Three experiments examine how the peripheral visual field (PVF) mediates the development of spatial representations. In Experiment 1 participants learned and were tested on statue locations in a virtual environment while their field-of-view (FOV) was restricted to 40, 20, 10, or 0 (diam). As FOV decreased, overall placement errors, estimated distances, and angular offsets increased. Experiment 2 showed large compressions but no effect of FOV for perceptual estimates of statue locations. Experiment 3 showed an association between FOV size and proprioception influence. These results suggest the PVF provides important global spatial information used in the development of spatial representations.

The following paper describes a new technique for simulating peripheral field losses in virtual environments to study the roles of the central and peripheral visual fields during navigation. Based on Geisler and Perry’s (2002) gaze-contingent multiresolution display concept, the technique extends their methodology to work with three-dimensional images that are both transformed and rendered in real time by a computer graphics system. In order to assess the usefulness of this method for studying visual field losses, an experiment was run in which seven participants were required to walk to a target tree in a virtual forest as quickly and efficiently as possible while artificial head and eye-based delays were systematically introduced. Bilinear fits were applied to the mean trial times in order to assess at what delay lengths breaks in performance could be observed. Results suggest that breaks occur beyond the current delays inherent in the system. Increases in trial times across all delays tested were also observed when simulated peripheral field losses were applied compared to full FOV conditions. Possible applications and limitations of the system are discussed. The source code needed to program visual field losses can be found at lions.med.jhu.edu/archive/turanolab/Simulated_Visual_Field_Loss_Code.html.

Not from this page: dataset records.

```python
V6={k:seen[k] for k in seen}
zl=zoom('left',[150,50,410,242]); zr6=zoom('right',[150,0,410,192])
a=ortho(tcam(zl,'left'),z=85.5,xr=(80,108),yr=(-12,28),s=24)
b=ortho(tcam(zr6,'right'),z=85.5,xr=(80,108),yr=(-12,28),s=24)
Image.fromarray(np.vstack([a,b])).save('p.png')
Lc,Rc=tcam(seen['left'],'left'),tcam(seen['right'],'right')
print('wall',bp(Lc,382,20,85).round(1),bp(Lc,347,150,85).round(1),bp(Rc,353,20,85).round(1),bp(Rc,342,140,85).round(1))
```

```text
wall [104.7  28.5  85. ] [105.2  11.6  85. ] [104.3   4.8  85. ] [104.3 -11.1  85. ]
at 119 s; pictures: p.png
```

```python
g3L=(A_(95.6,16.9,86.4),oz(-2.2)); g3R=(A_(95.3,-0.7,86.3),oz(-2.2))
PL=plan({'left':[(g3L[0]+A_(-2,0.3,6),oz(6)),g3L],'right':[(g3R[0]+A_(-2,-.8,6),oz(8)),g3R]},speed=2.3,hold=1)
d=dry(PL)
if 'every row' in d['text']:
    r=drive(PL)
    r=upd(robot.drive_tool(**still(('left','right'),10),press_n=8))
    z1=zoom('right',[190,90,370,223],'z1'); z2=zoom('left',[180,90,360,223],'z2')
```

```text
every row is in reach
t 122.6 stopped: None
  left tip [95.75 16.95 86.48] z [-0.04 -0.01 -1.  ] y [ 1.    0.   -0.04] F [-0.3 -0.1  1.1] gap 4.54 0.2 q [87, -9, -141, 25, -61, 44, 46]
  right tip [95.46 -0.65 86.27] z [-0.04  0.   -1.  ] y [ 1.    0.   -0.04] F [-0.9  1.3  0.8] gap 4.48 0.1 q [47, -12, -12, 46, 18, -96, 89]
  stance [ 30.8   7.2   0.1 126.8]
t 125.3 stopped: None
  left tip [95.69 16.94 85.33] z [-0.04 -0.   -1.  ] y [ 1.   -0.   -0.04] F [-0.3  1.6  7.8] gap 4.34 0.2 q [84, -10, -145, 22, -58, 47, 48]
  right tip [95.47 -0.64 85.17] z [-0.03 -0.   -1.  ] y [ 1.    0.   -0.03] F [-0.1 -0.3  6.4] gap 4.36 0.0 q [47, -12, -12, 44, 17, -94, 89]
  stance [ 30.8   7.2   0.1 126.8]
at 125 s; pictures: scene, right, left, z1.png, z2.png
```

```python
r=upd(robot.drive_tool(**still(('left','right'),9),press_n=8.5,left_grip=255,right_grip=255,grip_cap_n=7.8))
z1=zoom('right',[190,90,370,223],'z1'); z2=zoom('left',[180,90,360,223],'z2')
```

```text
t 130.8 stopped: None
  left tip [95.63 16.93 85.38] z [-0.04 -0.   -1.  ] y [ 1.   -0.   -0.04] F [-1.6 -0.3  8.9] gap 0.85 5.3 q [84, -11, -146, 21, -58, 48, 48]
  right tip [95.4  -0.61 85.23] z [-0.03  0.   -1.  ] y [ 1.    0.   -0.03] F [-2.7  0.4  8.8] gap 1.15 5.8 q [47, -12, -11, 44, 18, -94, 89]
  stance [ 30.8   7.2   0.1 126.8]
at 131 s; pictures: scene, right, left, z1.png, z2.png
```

This study employed a novel method to dissociate the use of external visual information and internal spatial representations in human navigation. Using a goal-directed walking task and gaze-contingent displays, 14 participants with normal vision navigated within an immersive virtual forest during which each participant’s field of view (FOV) was restricted to 10, 20, or 40 deg in diameter. Participants were classified into two groups, good and poor navigators, based on a cluster analysis of their individual mean latencies, walk times, and path efficiencies in the 10 deg condition. Changes in performance measures across the three FOVs were calculated for the two groups. Significant interactions were found, with the overall performance of the poor navigators decreasing at a faster rate than the performance of the good navigators. Perceptual spans were also calculated for the two groups, and it was determined that the good navigators were able to complete the same task as effectively as the poor navigators with a smaller FOV. Collectively, these results support recent theories stating that good navigators rely on internal spatial representations to a greater extent than poor navigators do.